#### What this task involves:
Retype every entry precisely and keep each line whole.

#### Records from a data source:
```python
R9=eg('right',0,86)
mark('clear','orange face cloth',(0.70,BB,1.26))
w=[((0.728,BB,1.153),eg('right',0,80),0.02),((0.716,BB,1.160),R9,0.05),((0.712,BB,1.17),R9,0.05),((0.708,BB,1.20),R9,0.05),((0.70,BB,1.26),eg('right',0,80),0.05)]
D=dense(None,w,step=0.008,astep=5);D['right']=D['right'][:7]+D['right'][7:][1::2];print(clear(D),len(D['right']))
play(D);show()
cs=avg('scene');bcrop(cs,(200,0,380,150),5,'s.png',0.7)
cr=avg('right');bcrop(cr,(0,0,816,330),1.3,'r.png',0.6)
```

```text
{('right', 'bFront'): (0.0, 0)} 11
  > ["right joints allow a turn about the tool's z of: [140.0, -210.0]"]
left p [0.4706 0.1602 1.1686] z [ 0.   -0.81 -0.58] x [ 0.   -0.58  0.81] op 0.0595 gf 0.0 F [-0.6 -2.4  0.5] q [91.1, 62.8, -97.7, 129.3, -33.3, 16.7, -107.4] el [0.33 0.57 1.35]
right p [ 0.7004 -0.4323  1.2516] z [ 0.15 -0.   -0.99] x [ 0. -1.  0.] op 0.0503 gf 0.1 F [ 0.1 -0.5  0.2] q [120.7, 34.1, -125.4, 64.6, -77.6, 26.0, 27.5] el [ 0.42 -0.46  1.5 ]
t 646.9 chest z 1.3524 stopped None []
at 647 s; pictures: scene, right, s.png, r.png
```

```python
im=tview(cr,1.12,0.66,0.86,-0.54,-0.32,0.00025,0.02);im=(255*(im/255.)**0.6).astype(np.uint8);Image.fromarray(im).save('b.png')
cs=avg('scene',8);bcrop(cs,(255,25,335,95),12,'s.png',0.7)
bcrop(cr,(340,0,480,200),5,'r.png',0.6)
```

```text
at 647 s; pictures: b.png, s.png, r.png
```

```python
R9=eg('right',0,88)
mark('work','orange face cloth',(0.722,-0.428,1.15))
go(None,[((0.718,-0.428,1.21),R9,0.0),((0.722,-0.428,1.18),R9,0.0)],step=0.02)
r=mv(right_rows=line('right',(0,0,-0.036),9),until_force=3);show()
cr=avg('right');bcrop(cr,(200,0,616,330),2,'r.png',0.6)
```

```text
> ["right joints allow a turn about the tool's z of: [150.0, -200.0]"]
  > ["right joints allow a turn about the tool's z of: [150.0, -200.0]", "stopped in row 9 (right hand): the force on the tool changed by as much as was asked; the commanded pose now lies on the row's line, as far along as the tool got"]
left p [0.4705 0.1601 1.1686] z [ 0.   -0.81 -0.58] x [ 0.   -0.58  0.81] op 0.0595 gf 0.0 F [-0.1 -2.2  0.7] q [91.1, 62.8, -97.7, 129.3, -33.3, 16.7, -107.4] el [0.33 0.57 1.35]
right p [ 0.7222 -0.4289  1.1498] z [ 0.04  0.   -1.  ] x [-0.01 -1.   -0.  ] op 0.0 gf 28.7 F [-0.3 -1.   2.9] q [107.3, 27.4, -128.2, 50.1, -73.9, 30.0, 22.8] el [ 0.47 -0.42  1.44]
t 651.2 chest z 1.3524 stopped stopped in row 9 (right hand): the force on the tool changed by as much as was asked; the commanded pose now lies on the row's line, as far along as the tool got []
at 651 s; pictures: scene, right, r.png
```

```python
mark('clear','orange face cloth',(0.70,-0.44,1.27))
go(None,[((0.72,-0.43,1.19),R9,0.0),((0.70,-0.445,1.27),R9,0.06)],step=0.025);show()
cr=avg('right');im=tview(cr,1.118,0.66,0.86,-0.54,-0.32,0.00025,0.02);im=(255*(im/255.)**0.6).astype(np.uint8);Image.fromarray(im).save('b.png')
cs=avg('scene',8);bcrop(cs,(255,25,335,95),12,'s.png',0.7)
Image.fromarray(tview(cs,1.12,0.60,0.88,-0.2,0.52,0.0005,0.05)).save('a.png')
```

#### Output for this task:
```python
R9=eg('right',0,86)
mark('clear','orange face cloth',(0.70,BB,1.26))
w=[((0.728,BB,1.153),eg('right',0,80),0.02),((0.716,BB,1.160),R9,0.05),((0.712,BB,1.17),R9,0.05),((0.708,BB,1.20),R9,0.05),((0.70,BB,1.26),eg('right',0,80),0.05)]
D=dense(None,w,step=0.008,astep=5);D['right']=D['right'][:7]+D['right'][7:][1::2];print(clear(D),len(D['right']))
play(D);show()
cs=avg('scene');bcrop(cs,(200,0,380,150),5,'s.png',0.7)
cr=avg('right');bcrop(cr,(0,0,816,330),1.3,'r.png',0.6)
```

```text
{('right', 'bFront'): (0.0, 0)} 11
  > ["right joints allow a turn about the tool's z of: [140.0, -210.0]"]
left p [0.4706 0.1602 1.1686] z [ 0.   -0.81 -0.58] x [ 0.   -0.58  0.81] op 0.0595 gf 0.0 F [-0.6 -2.4  0.5] q [91.1, 62.8, -97.7, 129.3, -33.3, 16.7, -107.4] el [0.33 0.57 1.35]
right p [ 0.7004 -0.4323  1.2516] z [ 0.15 -0.   -0.99] x [ 0. -1.  0.] op 0.0503 gf 0.1 F [ 0.1 -0.5  0.2] q [120.7, 34.1, -125.4, 64.6, -77.6, 26.0, 27.5] el [ 0.42 -0.46  1.5 ]
t 646.9 chest z 1.3524 stopped None []
at 647 s; pictures: scene, right, s.png, r.png
```

```python
im=tview(cr,1.12,0.66,0.86,-0.54,-0.32,0.00025,0.02);im=(255*(im/255.)**0.6).astype(np.uint8);Image.fromarray(im).save('b.png')
cs=avg('scene',8);bcrop(cs,(255,25,335,95),12,'s.png',0.7)
bcrop(cr,(340,0,480,200),5,'r.png',0.6)
```

```text
at 647 s; pictures: b.png, s.png, r.png
```

```python
R9=eg('right',0,88)
mark('work','orange face cloth',(0.722,-0.428,1.15))
go(None,[((0.718,-0.428,1.21),R9,0.0),((0.722,-0.428,1.18),R9,0.0)],step=0.02)
r=mv(right_rows=line('right',(0,0,-0.036),9),until_force=3);show()
cr=avg('right');bcrop(cr,(200,0,616,330),2,'r.png',0.6)
```

```text
> ["right joints allow a turn about the tool's z of: [150.0, -200.0]"]
  > ["right joints allow a turn about the tool's z of: [150.0, -200.0]", "stopped in row 9 (right hand): the force on the tool changed by as much as was asked; the commanded pose now lies on the row's line, as far along as the tool got"]
left p [0.4705 0.1601 1.1686] z [ 0.   -0.81 -0.58] x [ 0.   -0.58  0.81] op 0.0595 gf 0.0 F [-0.1 -2.2  0.7] q [91.1, 62.8, -97.7, 129.3, -33.3, 16.7, -107.4] el [0.33 0.57 1.35]
right p [ 0.7222 -0.4289  1.1498] z [ 0.04  0.   -1.  ] x [-0.01 -1.   -0.  ] op 0.0 gf 28.7 F [-0.3 -1.   2.9] q [107.3, 27.4, -128.2, 50.1, -73.9, 30.0, 22.8] el [ 0.47 -0.42  1.44]
t 651.2 chest z 1.3524 stopped stopped in row 9 (right hand): the force on the tool changed by as much as was asked; the commanded pose now lies on the row's line, as far along as the tool got []
at 651 s; pictures: scene, right, r.png
```

```python
mark('clear','orange face cloth',(0.70,-0.44,1.27))
go(None,[((0.72,-0.43,1.19),R9,0.0),((0.70,-0.445,1.27),R9,0.06)],step=0.025);show()
cr=avg('right');im=tview(cr,1.118,0.66,0.86,-0.54,-0.32,0.00025,0.02);im=(255*(im/255.)**0.6).astype(np.uint8);Image.fromarray(im).save('b.png')
cs=avg('scene',8);bcrop(cs,(255,25,335,95),12,'s.png',0.7)
Image.fromarray(tview(cs,1.12,0.60,0.88,-0.2,0.52,0.0005,0.05)).save('a.png')
```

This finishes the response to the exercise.